Is it time to test anti-tau interventions in patients with asymptomatic Alzheimer’s disease?

The microtubule-associated protein tau is a major component of the neurofibrillary tangles (NFT) of Alzheimer’s disease (AD), and tau pathology is more closely correlated with progression of cognitive impairment than the amyloid-beta (Aβ) pathology that precedes it. The challenges to address when developing anti-tau interventions for AD and whether anti-tau clinical trials should now be carried out for preclinical (asymptomatic) AD were discussed at AAIC19.

The tau timeline

Neurofibrillary tangles (NFT) and tau correlate well with clinical progression in AD

In 1975, tau was identified as a microtubule assembly factor, and in 1985 tau was identified as the major component of NFT. NFT correlate well with clinical progression in symptomatic AD.
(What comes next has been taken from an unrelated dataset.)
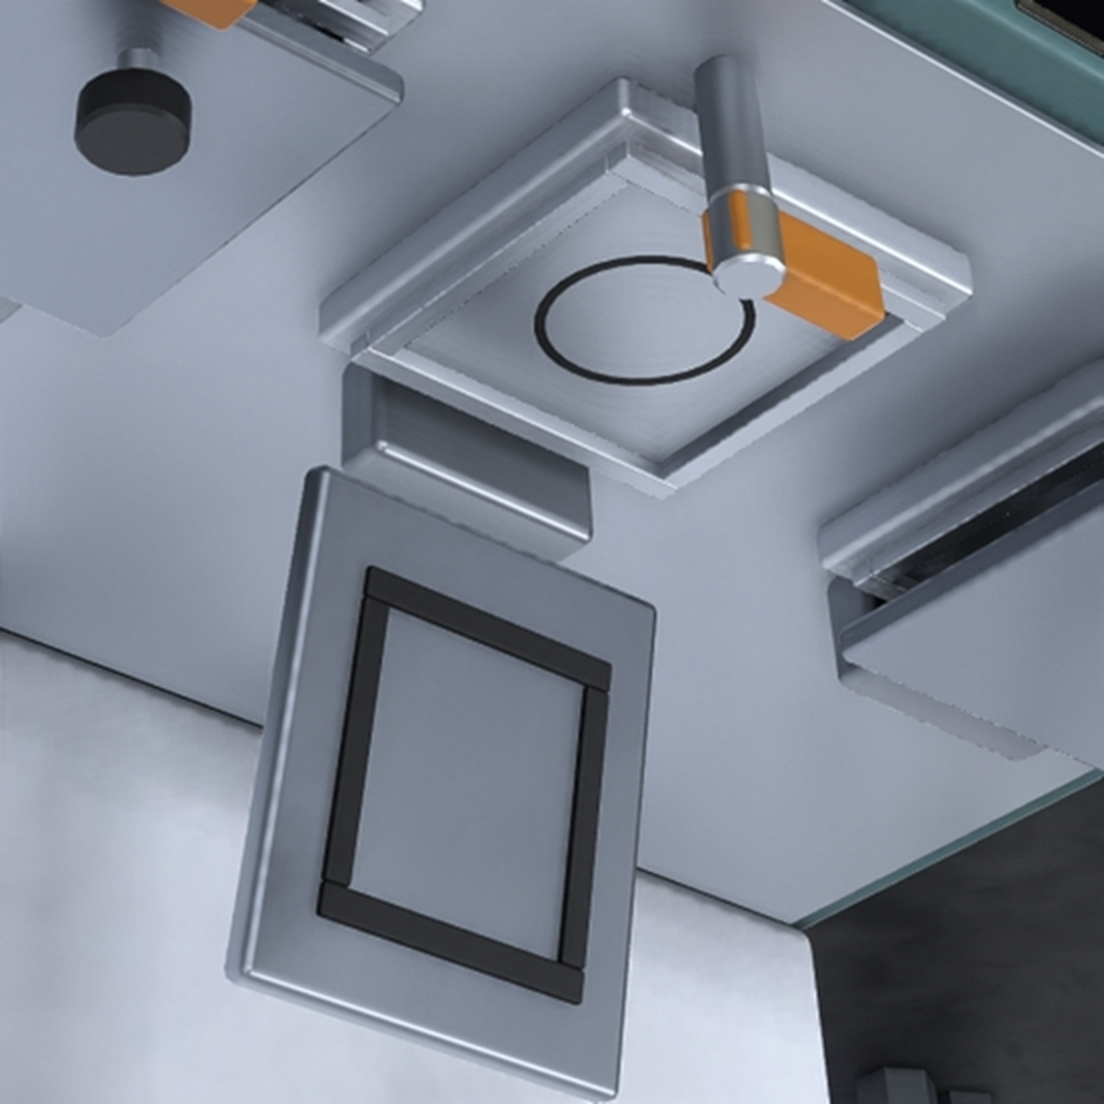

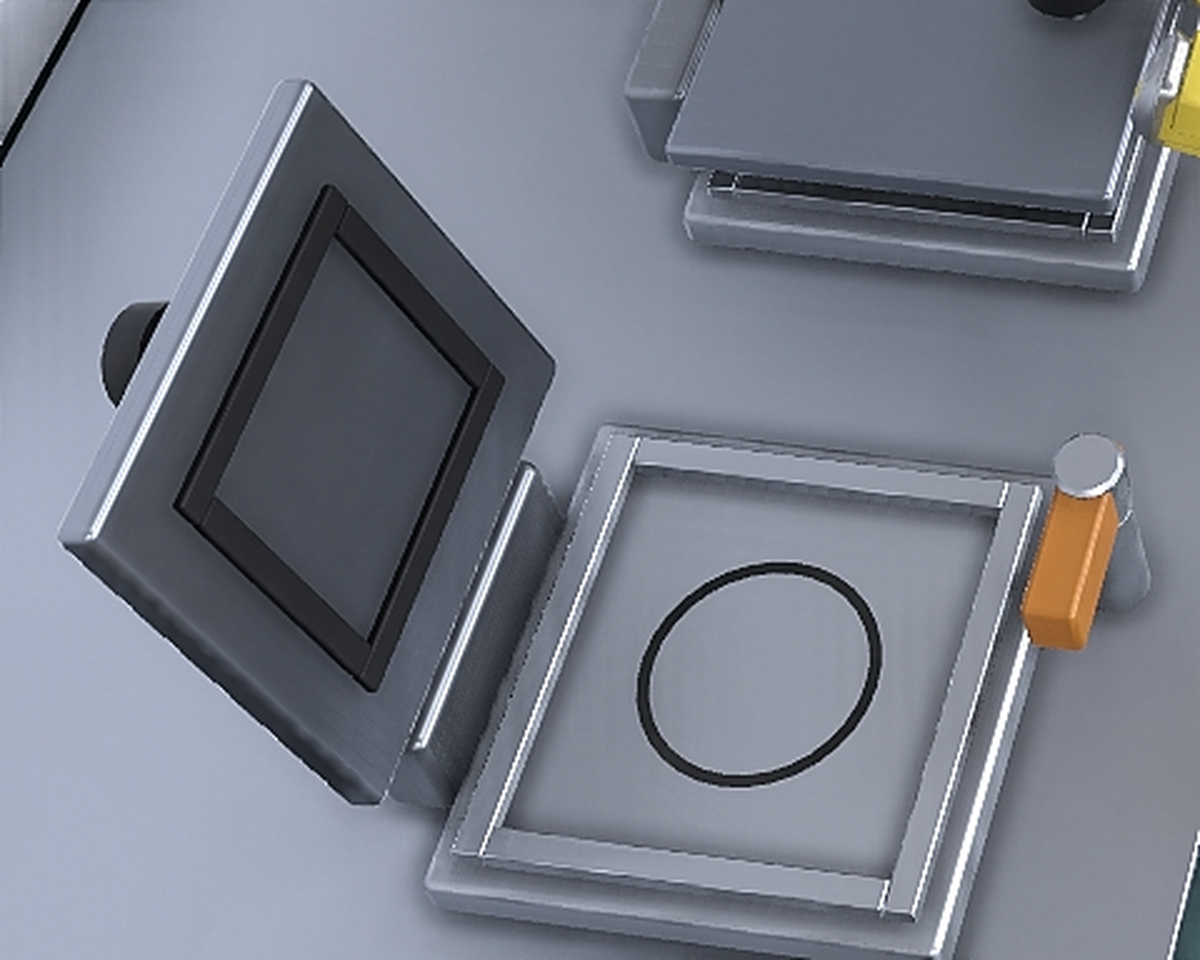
Tau aggregates were found to be hyperphosphorylated in 1986, suggesting that tau in Alzheimer brain is an abnormally phosphorylated protein component of paired helical filaments.1

The first tau-specific positron emission tomography (PET) tracer was developed in 2011, and tau images were subsequently found to recapitulate Braak pathological staging.2

Tau was also found to be involved in a process in which misfolded tau aggregates are released from presynaptic neurons and taken up by postsynaptic neurons where they act as seeds to form additional tau aggregates.3

 

Why target tau?

There is a need for better treatments to change people’s lives earlier

AD represents a huge unmet need worldwide. It is the only cause of death among the top ten in the USA for which there is no treatment to prevent, cure, or even slow progression. Meanwhile one in nine people over 65 years of age, and one in three over 85 years of age have AD, and AD is the sixth leading cause of death across all ages in the US.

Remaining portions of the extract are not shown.